Sunday, 16 August 2009

Armour is not enough

With awful symmetry, both the 150th and the 200th soldier to be killed as a result of fighting in Afghanistan were from the 2nd Battalion, the Royal Welsh Regiment.

Both deaths were also recorded on the 16th, one on 16 March, the other today, 16 August – although the actual incidents that gave rise to their deaths were on the 14th and 13th days of the respective months. The latest death brings the toll in the last five months to 51, an average of a fraction over ten per month. Both were killed by IEDs and both were operating in the Musa Qala district at the time.

There, the similarities end. The first of the pair to die, L/Cpl Christopher Harkett, was at the start of his tour, having been in Afghanistan only a week, caught by an IED while on foot patrol.

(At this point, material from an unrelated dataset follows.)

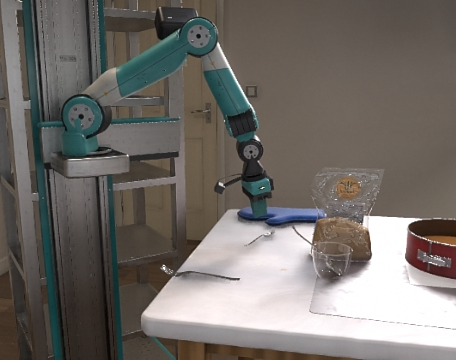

The second soldier, as yet unnamed, was killed while patrolling in a Warrior MICV.

The only journalist so far to impart this last bit of information has been Mick Smith of The Sunday Times, who reports that the vehicle was not penetrated by the blast that caused fatal injuries. The soldier died as a result of injuries sustained by the effect on the vehicle of the shock wave from the blast.

This is the second soldier to be killed in a Warrior in Afghanistan, the first being Colour Sergeant Krishnabahadur Dura in November 2008. A female soldier was also badly injured. In this case, though, there was understood to be a hull breach.

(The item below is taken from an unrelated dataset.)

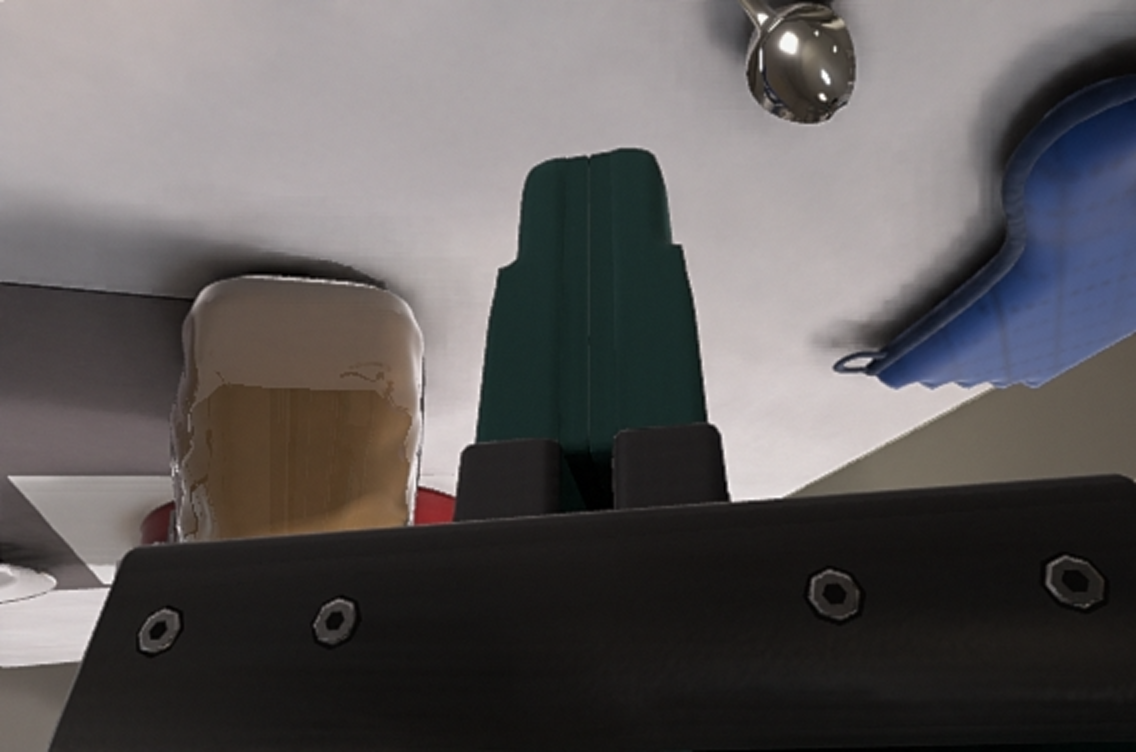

Since then, additional under-belly armour may have been added but, with a flat base rather than the profiled hull of a purpose-designed blast protected vehicle, the amount of protection afforded would have been minimal, as this incident has shown.

This is not the first time blast effect has been experienced, with a soldier having lost a leg while riding a Mastiff in November 2008. The force of the blast then had been so severe that it had buckled the hull. The Times, however, suggests that more than one soldier may have suffered while riding Mastiffs.

Nevertheless, this is the first time we have seen reported a death arising from blast effect, without a hull breach, in relation to any armoured vehicle. That it should have occurred in a Warrior underlines the limitations of armour, per se and thus emphasises the need for design attributes which will further enhance protection.